Comment entrer puis sortir d’un silence forcé
Quand la cadre supérieure d’une grande entreprise décida de ne pas reconduire le contrat à durée déterminée d’un collaborateur doué mais qui ne s’intégrait pas à son équipe, il fut décidé qu’une collaboratrice récemment engagée le remplacerait et qu’il aurait à lui transmettre ses dossiers complexes. Or, la dirigeante était à la veille d’une absence de trois semaines. Elle prit alors trois mesures pour entrer dans ce silence forcé: un collaborateur expérimenté endossa le rôle de mentor de la nouvelle recrue, une réunion avec le collaborateur sur le départ permit de mettre à plat la situation et ses enjeux, enfin la discrétion à l’égard du reste de l’équipe fut adoptée jusqu’à son retour. Pour sortir du silence, elle fixa à l’avance deux entretiens de débriefing, l’un avec le collaborateur sur le départ et sa remplaçante, l’autre avec le mentor et un haut dirigeant au courant de la situation. Tout se passa bien. A son retour, la dirigeante constata l’engagement du mentor dont l’action avait été remarquée par la direction, mais aussi le respect du collaborateur sur le départ qui avait apprécié sa clarté et sa finesse.
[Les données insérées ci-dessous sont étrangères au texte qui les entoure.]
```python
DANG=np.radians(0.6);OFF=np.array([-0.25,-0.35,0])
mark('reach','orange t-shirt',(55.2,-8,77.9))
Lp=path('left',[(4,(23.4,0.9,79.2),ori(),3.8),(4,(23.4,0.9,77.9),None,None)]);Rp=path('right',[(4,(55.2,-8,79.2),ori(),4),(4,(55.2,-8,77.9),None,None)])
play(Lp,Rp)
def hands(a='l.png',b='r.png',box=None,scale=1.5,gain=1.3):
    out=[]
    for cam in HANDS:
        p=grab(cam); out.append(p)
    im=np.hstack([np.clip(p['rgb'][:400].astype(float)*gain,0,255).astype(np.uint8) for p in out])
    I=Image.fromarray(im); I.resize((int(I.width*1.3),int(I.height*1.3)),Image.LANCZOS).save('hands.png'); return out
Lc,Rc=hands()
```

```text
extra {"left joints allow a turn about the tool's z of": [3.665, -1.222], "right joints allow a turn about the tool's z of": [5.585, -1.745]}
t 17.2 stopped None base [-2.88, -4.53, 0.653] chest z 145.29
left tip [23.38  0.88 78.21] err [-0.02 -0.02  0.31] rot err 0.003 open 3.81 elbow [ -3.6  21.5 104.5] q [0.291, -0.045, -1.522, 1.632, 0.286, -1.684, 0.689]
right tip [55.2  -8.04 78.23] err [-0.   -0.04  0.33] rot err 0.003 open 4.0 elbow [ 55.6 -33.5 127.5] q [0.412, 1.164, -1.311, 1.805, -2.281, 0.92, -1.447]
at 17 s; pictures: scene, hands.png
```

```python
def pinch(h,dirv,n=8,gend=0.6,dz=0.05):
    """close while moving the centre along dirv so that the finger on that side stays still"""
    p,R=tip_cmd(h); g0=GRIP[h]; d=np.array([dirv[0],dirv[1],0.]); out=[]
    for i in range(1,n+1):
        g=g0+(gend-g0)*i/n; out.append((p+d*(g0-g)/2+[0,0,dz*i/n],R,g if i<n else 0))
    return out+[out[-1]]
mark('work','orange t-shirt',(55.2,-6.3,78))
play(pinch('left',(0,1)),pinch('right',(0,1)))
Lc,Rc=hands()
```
Si le contexte et la durée d’un silence font appel à l’instinct et à l’analyse du cadre, les entrées et sorties du silence demandent des actions méticuleuses. Écrire du silence est difficile pour plusieurs raisons. Il a l’apparence du rien et il faut le loger au cœur de l’action dont il est à la fois l’écrin et l’interstice. Souvent, il faut l’oser là où la tendance serait au faire plus. Enfin, le but d’un silence étant la mobilisation de l’intelligence collective et une meilleure auto organisation, le dirigeant doit prendre des décisions non pas pour résoudre mais pour instaurer des conditions favorisant la résolution par d’autres que lui. Par contre, un beau silence peut générer une résolution élégante, d’heureuses émergences, moins de stress et moins de bruit.